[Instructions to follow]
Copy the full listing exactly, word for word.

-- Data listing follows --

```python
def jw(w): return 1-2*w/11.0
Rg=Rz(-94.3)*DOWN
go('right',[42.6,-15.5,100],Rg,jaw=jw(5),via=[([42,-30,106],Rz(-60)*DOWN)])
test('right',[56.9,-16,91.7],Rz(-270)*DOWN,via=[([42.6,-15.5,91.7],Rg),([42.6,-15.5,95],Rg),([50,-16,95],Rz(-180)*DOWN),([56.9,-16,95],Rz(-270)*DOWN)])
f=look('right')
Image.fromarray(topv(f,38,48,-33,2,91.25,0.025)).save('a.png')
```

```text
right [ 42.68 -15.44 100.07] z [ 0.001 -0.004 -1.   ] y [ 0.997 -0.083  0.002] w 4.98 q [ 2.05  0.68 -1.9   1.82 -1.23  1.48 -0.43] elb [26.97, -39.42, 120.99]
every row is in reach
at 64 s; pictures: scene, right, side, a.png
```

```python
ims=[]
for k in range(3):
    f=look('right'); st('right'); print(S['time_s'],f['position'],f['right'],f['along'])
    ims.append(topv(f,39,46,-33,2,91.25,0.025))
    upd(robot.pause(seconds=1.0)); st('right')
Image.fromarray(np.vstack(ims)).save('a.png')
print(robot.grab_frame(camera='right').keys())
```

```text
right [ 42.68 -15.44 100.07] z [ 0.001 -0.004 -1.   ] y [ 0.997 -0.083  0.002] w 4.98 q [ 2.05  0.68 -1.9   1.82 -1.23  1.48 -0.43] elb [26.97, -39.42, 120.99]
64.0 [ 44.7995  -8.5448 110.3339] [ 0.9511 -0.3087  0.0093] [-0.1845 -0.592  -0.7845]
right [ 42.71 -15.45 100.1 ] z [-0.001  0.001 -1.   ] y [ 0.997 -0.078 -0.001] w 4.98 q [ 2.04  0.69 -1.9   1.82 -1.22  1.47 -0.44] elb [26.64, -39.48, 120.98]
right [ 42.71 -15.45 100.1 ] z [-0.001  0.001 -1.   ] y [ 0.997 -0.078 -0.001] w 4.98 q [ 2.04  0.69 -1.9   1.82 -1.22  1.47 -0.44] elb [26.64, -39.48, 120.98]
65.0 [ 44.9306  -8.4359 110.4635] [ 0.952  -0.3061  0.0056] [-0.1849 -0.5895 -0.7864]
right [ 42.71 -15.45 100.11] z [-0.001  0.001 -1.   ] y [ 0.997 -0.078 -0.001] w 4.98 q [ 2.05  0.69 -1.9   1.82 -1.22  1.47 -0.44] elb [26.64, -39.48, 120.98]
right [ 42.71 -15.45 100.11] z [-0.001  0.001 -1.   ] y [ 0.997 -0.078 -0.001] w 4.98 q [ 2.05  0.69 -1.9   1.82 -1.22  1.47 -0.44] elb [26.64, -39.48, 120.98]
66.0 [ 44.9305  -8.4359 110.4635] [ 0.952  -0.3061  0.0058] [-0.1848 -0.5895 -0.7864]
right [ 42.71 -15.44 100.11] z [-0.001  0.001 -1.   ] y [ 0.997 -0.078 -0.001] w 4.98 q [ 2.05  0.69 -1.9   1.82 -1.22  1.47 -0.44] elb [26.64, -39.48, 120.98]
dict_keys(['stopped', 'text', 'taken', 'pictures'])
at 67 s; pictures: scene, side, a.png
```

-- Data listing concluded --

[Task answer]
```python
def jw(w): return 1-2*w/11.0
Rg=Rz(-94.3)*DOWN
go('right',[42.6,-15.5,100],Rg,jaw=jw(5),via=[([42,-30,106],Rz(-60)*DOWN)])
test('right',[56.9,-16,91.7],Rz(-270)*DOWN,via=[([42.6,-15.5,91.7],Rg),([42.6,-15.5,95],Rg),([50,-16,95],Rz(-180)*DOWN),([56.9,-16,95],Rz(-270)*DOWN)])
f=look('right')
Image.fromarray(topv(f,38,48,-33,2,91.25,0.025)).save('a.png')
```

```text
right [ 42.68 -15.44 100.07] z [ 0.001 -0.004 -1.   ] y [ 0.997 -0.083  0.002] w 4.98 q [ 2.05  0.68 -1.9   1.82 -1.23  1.48 -0.43] elb [26.97, -39.42, 120.99]
every row is in reach
at 64 s; pictures: scene, right, side, a.png
```

```python
ims=[]
for k in range(3):
    f=look('right'); st('right'); print(S['time_s'],f['position'],f['right'],f['along'])
    ims.append(topv(f,39,46,-33,2,91.25,0.025))
    upd(robot.pause(seconds=1.0)); st('right')
Image.fromarray(np.vstack(ims)).save('a.png')
print(robot.grab_frame(camera='right').keys())
```

```text
right [ 42.68 -15.44 100.07] z [ 0.001 -0.004 -1.   ] y [ 0.997 -0.083  0.002] w 4.98 q [ 2.05  0.68 -1.9   1.82 -1.23  1.48 -0.43] elb [26.97, -39.42, 120.99]
64.0 [ 44.7995  -8.5448 110.3339] [ 0.9511 -0.3087  0.0093] [-0.1845 -0.592  -0.7845]
right [ 42.71 -15.45 100.1 ] z [-0.001  0.001 -1.   ] y [ 0.997 -0.078 -0.001] w 4.98 q [ 2.04  0.69 -1.9   1.82 -1.22  1.47 -0.44] elb [26.64, -39.48, 120.98]
right [ 42.71 -15.45 100.1 ] z [-0.001  0.001 -1.   ] y [ 0.997 -0.078 -0.001] w 4.98 q [ 2.04  0.69 -1.9   1.82 -1.22  1.47 -0.44] elb [26.64, -39.48, 120.98]
65.0 [ 44.9306  -8.4359 110.4635] [ 0.952  -0.3061  0.0056] [-0.1849 -0.5895 -0.7864]
right [ 42.71 -15.45 100.11] z [-0.001  0.001 -1.   ] y [ 0.997 -0.078 -0.001] w 4.98 q [ 2.05  0.69 -1.9   1.82 -1.22  1.47 -0.44] elb [26.64, -39.48, 120.98]
right [ 42.71 -15.45 100.11] z [-0.001  0.001 -1.   ] y [ 0.997 -0.078 -0.001] w 4.98 q [ 2.05  0.69 -1.9   1.82 -1.22  1.47 -0.44] elb [26.64, -39.48, 120.98]
66.0 [ 44.9305  -8.4359 110.4635] [ 0.952  -0.3061  0.0058] [-0.1848 -0.5895 -0.7864]
right [ 42.71 -15.44 100.11] z [-0.001  0.001 -1.   ] y [ 0.997 -0.078 -0.001] w 4.98 q [ 2.05  0.69 -1.9   1.82 -1.22  1.47 -0.44] elb [26.64, -39.48, 120.98]
dict_keys(['stopped', 'text', 'taken', 'pictures'])
at 67 s; pictures: scene, side, a.png
```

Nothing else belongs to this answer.